Actually, that's the definintion of a good politician in a democracy. A good politician in a constitutional republic hold the values of the constitution above the will of the people. :)
 

Vladimir_Berkov

New member
The story summed up how Ghandi's passive resistance would have worked with Von Manstein as Governor-General of India. "Not well" would sum it up nicely.

Quite right. The thing that pacifists do not realize is that for their ideology to succede, the governments they wish to influence must be fairly open and also bound by ethical rules which prohibit their freedom of action.

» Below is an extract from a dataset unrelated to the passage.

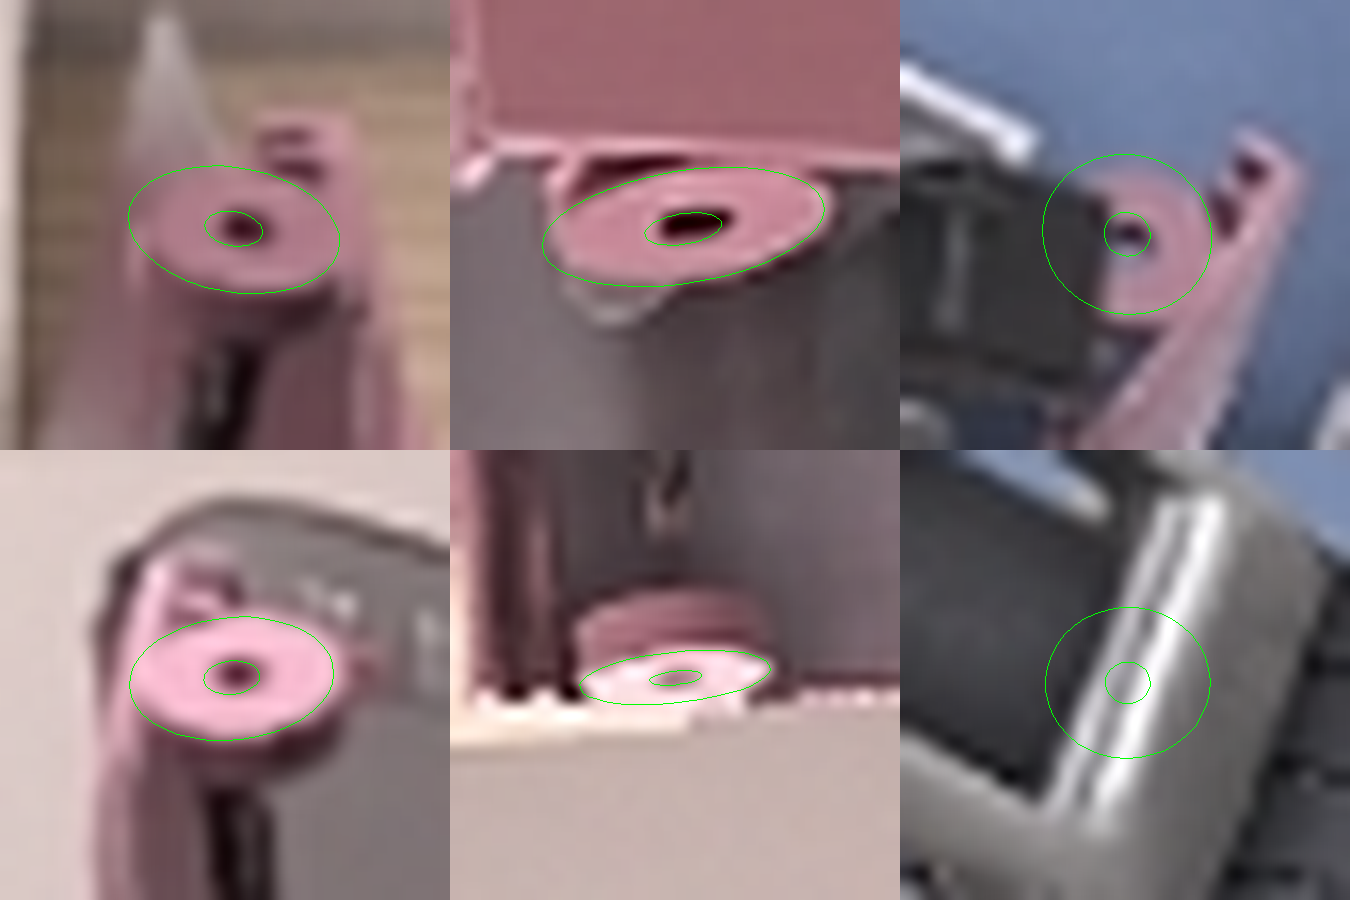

England in the 1930's and 40's fit such a description. Germany in the 1930's and 40's does not. If there was a "German Ghandi" he would have disappeared and never be heard from again, with nothing ever stated in the state-controlled press.

That is why pacifism is such a lousy ideology, because it pretty much depends on the state to be cooperative to some extent. The politics of force, "iron and will" so-to-speak, are never bound by such cooperation, and will succede where pacifism fails.
 

Malone LaVeigh

New member
The politics of force, "iron and will" so-to-speak, are never bound by such cooperation, and will succede where pacifism fails.

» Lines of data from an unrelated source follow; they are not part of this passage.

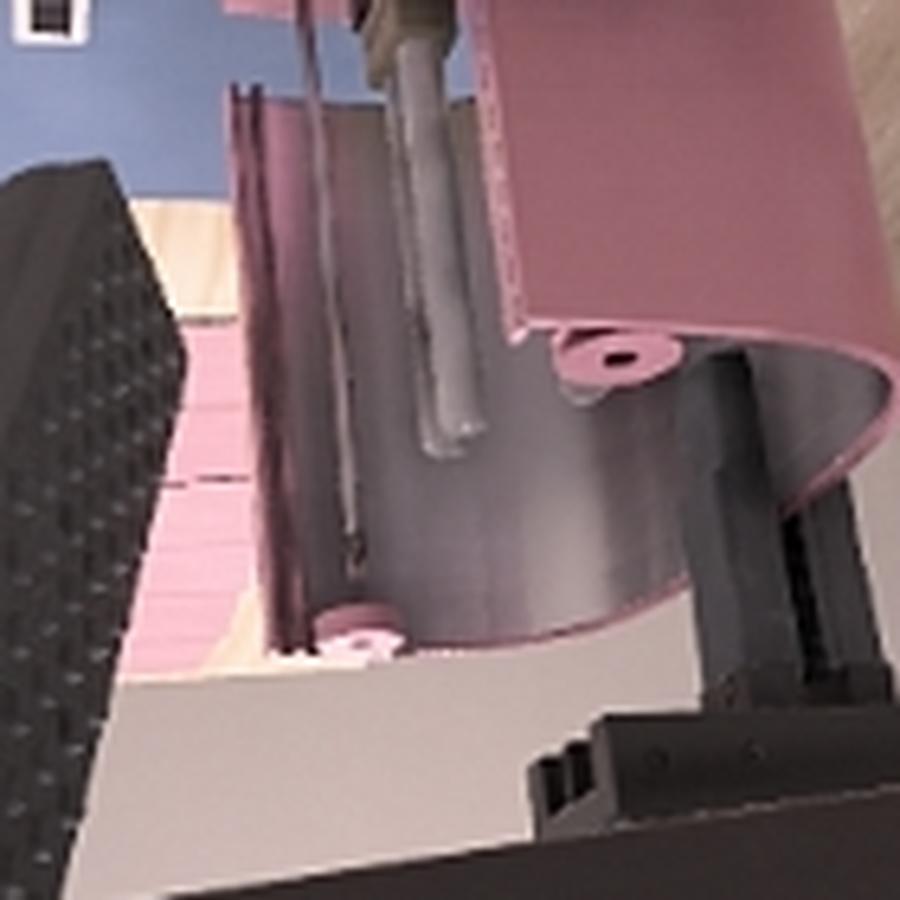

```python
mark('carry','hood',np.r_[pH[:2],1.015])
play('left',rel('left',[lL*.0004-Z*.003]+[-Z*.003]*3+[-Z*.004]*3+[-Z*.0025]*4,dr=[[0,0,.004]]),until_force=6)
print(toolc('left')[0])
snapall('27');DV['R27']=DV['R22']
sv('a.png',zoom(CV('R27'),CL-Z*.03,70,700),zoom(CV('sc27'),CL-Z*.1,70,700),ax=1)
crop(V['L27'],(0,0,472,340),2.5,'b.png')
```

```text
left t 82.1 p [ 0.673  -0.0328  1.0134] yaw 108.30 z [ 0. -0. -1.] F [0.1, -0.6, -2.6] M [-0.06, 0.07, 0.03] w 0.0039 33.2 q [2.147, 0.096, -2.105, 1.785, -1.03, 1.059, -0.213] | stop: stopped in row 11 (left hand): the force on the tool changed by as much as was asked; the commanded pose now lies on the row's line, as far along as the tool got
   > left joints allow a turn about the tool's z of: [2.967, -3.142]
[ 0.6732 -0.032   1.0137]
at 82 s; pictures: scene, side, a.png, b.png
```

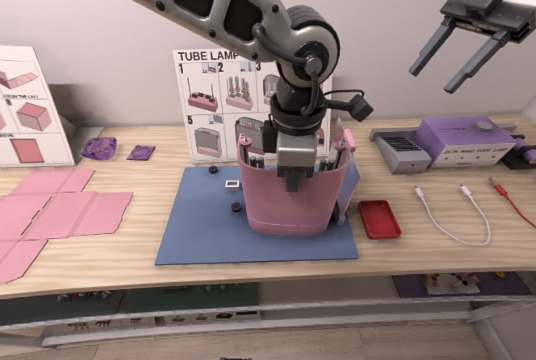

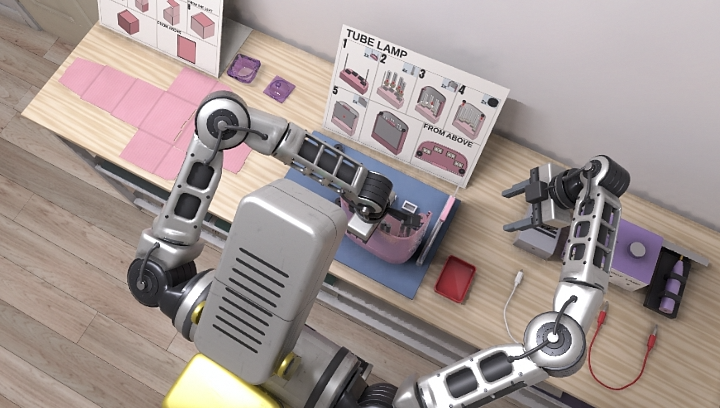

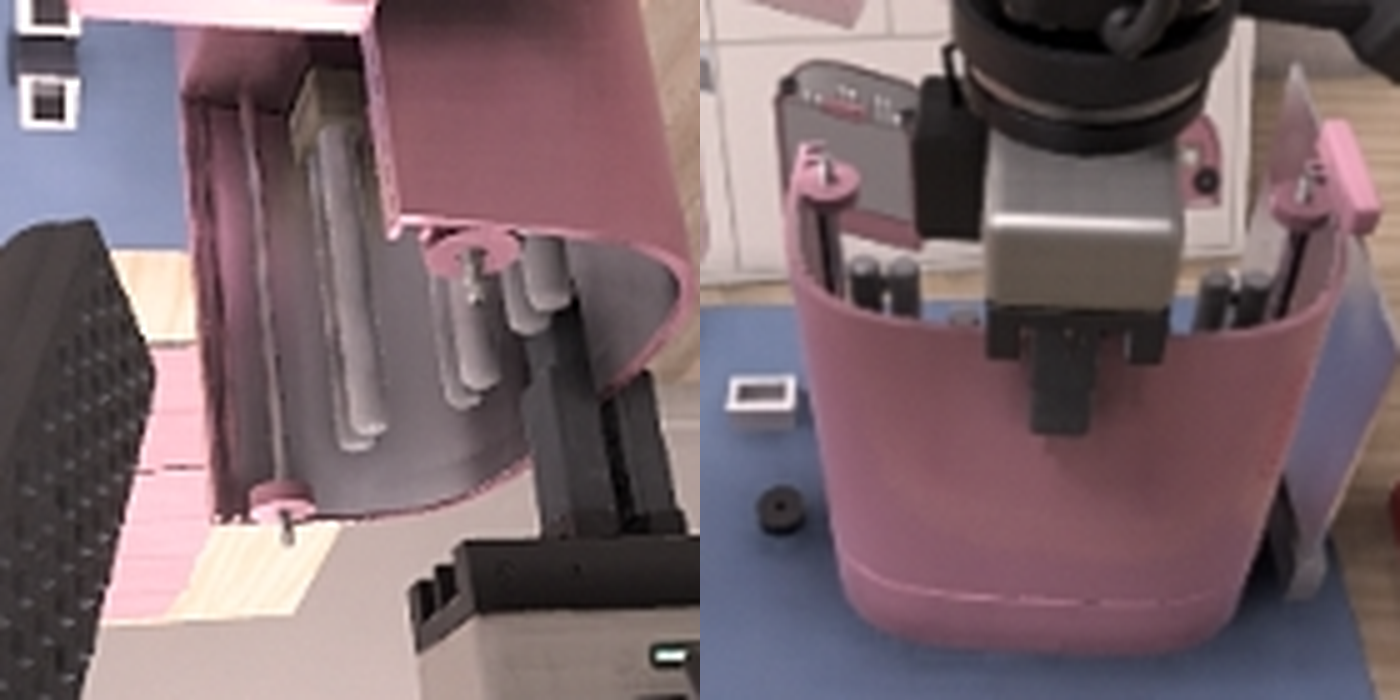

Not necessarily. Just as there are repressive governments against which it would be foolish to rely on pacifism, there are regimes against which violence is counter-productive. A non-violent Palistinian resistance leader would have been very effective against the Israelis, IMO. Instead, they went the violent route, were labeled as "terrorists" by the world and lost most of the support they could have expected from the world.
 

Vladimir_Berkov

New member
Not necessarily. Just as there are repressive governments against which it would be foolish to rely on pacifism, there are regimes against which violence is counter-productive. A non-violent Palistinian resistance leader would have been very effective against the Israelis, IMO. Instead, they went the violent route, were labeled as "terrorists" by the world and lost most of the support they could have expected from the world.

I never said that force always succedes, simply that it can succede where pacifism fails. Indeed, there are occassions where a violant response IS counter-productive. Your Palistinian example is apt, and if they ever do figure out that they can cripple Israel through massive nonviolant resistance Israel is truly screwed. However, such resistance requires more solidarity and leadership than the Palistinians are capable of achieving at the moment.
 
One rifleman can take out the most powerfull man in the world. Thus an armed population can very well exterminate the ruling class.

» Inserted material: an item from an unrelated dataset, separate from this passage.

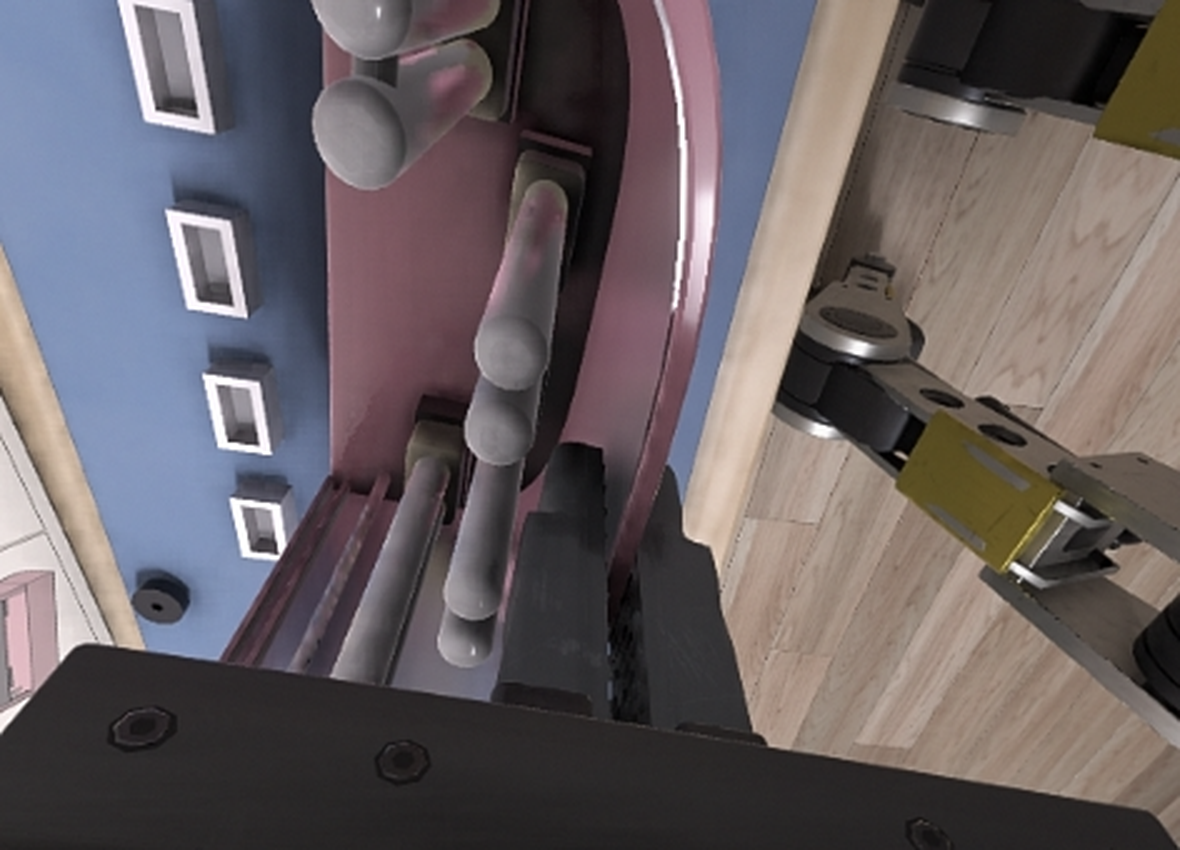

I think the biggest push for gun control comes from the fact that the USA is changing. We are gradually losing the middle class. Factories are being closed down and what were once good union jobs are going to overseas sweatshops. We have more billionaires today while much of the population has become urban working poor.

I am a carpenter and have noticed that we do not build affordable rambler style homes anymore. New homes are larger and start at $250,000.00
We build apartments for everyone below that income level.

This signifies a big change. America was a middle class nation, but we are fast becoming like the rest of the world where you have a wealthy class and a working poor class.

Thus we see more gun controls along with other cultural changes. This of course was planned by the globalists.
 

Bulldog44

New member
Thus we see more gun controls along with other cultural changes. This of course was planned by the globalists.

Sixgun_Symphony, I submit the following:

We are grateful to The Washington Post, The New York Times, Time Magazine and other great publications whose directors have attended our meetings and respected their promises of discretion for almost forty years. It would have been impossible for us to develop our plan for the world if we had been subject to the bright lights of publicity during those years. But, the work is now much more sophisticated and prepared to march towards a world government. The supranational sovereignty of an intellectual elite and world bankers is surely preferable to the national autodetermination practiced in past centuries."

David Rockefeller, founder of the Trilateral Commission, in an address to a meeting of The Trilateral Commission, in June, 1991.